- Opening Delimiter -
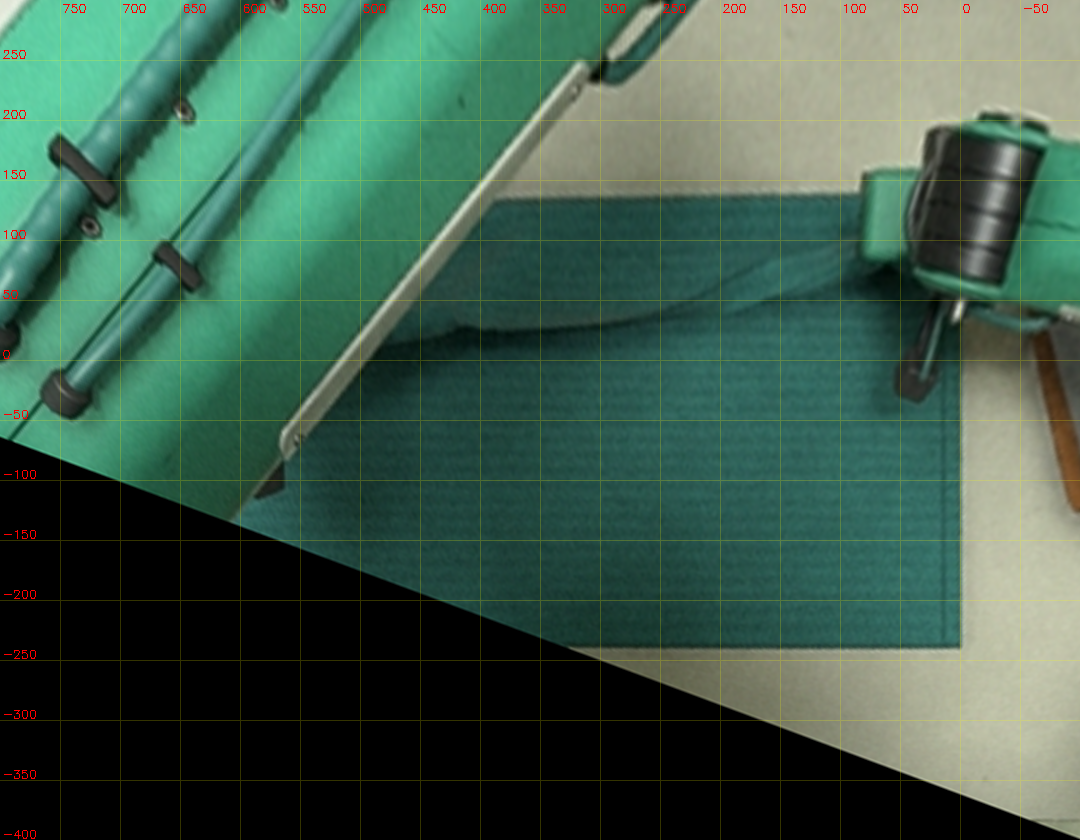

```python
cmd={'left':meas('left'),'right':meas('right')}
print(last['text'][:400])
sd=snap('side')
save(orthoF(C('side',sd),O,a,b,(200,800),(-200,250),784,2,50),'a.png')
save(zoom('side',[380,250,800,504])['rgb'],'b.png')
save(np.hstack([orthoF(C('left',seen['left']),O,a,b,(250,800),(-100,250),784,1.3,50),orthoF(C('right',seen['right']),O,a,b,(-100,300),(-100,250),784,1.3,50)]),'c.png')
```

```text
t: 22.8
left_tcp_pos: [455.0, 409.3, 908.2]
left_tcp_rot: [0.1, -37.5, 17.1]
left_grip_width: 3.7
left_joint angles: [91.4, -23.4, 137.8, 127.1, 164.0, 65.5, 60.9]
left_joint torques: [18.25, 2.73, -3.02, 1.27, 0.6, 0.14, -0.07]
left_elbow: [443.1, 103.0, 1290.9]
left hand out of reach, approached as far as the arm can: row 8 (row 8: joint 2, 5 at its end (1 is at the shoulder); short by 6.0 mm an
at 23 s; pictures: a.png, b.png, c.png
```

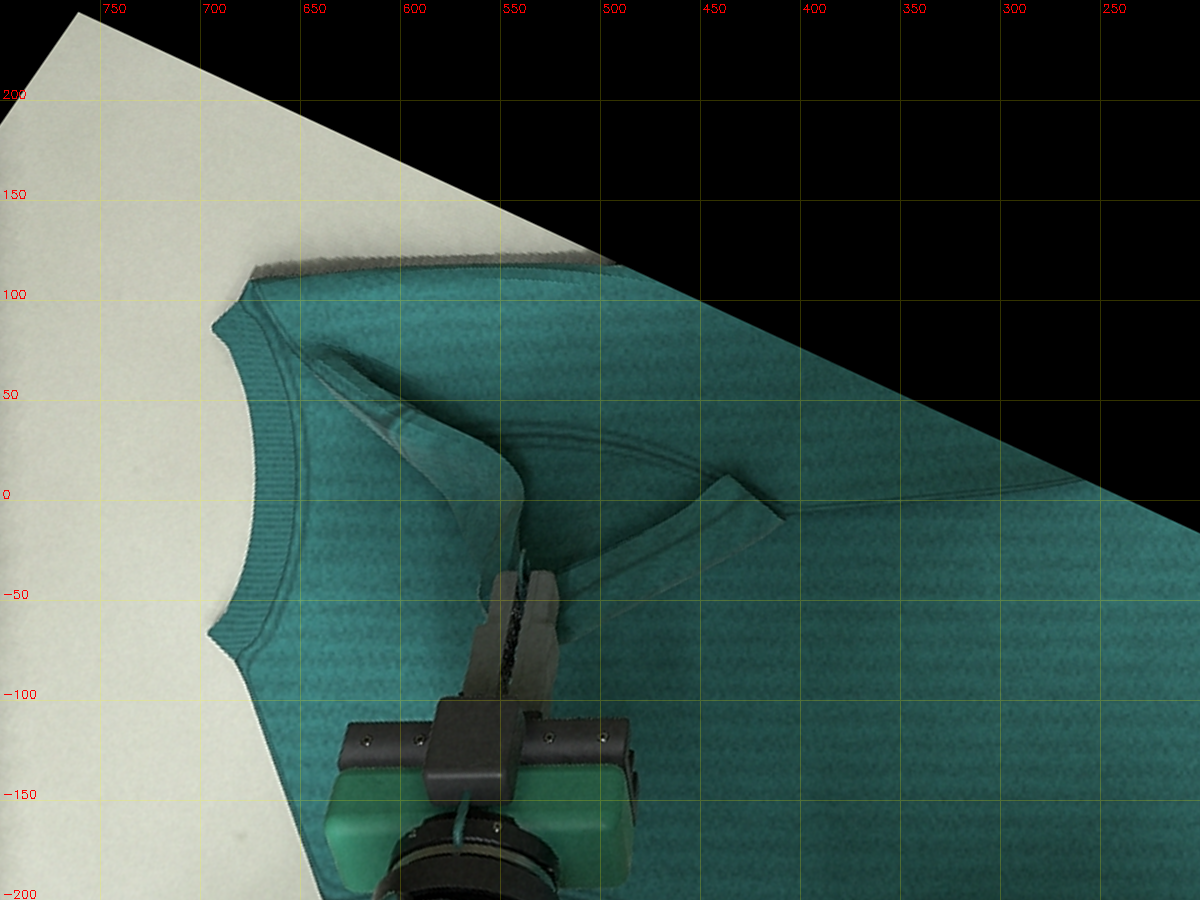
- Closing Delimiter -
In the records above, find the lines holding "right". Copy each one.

cmd={'left':meas('left'),'right':meas('right')}
save(np.hstack([orthoF(C('left',seen['left']),O,a,b,(250,800),(-100,250),784,1.3,50),orthoF(C('right',seen['right']),O,a,b,(-100,300),(-100,250),784,1.3,50)]),'c.png')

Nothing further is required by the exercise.